Harold joined the police force in 1948 after coming out of the Merchant Navy. He continues...
A distressed lady from a village on the east side of the town, reported that her husband had not returned home from having taken their son to his boarding school that day.
Having got as much information as I could from her, which included the fact that he had a shotgun with him with which he hoped to do some duck shooting, I passed the information to the Duty Sgt. Bert Trott.
He in turn proceeded on cycle to Mannings Heath to interview the lady and garner more knowledge. As time passed I heard a mobile unit on the monitor reporting to the Information Room that they had come across an abandoned car near Hawkhurst.
I did not know where this place was and therefore telephoned Information Room and asked the location. Having established where it was, I told them of our missing person, and they got the mobile unit to search around. They eventually found a body with gunshot wounds.
I cannot recall if ever it was established why the person had taken his own life.
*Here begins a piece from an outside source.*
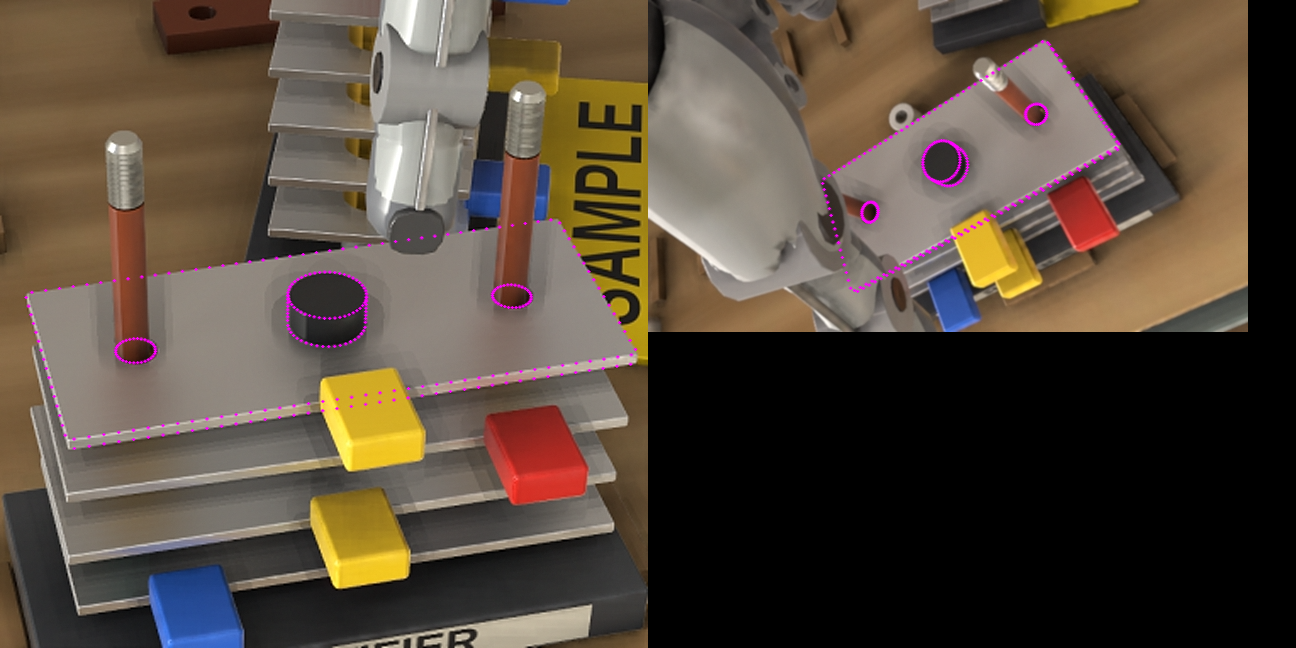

There are often distressing cases one has to deal with, like the day an elderly gentleman came in to report the sudden death of his daughter whilst I was on relief office duty. She was a young girl in her teens, who had suddenly taken ill and passed away.
She was known to suffer from Freidrick's Disease.
I had also been appointed to cover for the Coroner's Officer that weekend. Later when the doctor came in to make his report, as I was taking his statement, and bearing in mind the statement I had taken from the father, I asked him if he had tested for diabetes.
He told me that she had passed water just before he got there but had he only been able to get two drops he could have tested. In the circumstances, she died soon after admission to hospital.
I attended the hospital PM, which was probably the most gruesome one I have ever attended. From the father I learnt that at the time there were only 11 cases of Freidrick's Disease in the country. Her brother had also died from it, though it was not hereditary.
From what I read these days, it is much more common and it is hereditary. It is surprising the medical knowledge one accumulated from attending first aid classes and being Coroner's Officer.
This brings me to another instance. A woman who complained of different phenomena, which could only be caused by imagination, had on several occasions called me to a house. I considered this was possibly connected with the 'change of life' (I was only about 26 at the time).
I took the husband on one side and suggested to him that he might approach his doctor and have her committed to Graylingwell, the local mental hospital on a 14-day order for treatment.
Some months later the man stopped me in the street and thanked me for my advice and reported his wife completely cured of her obsessions.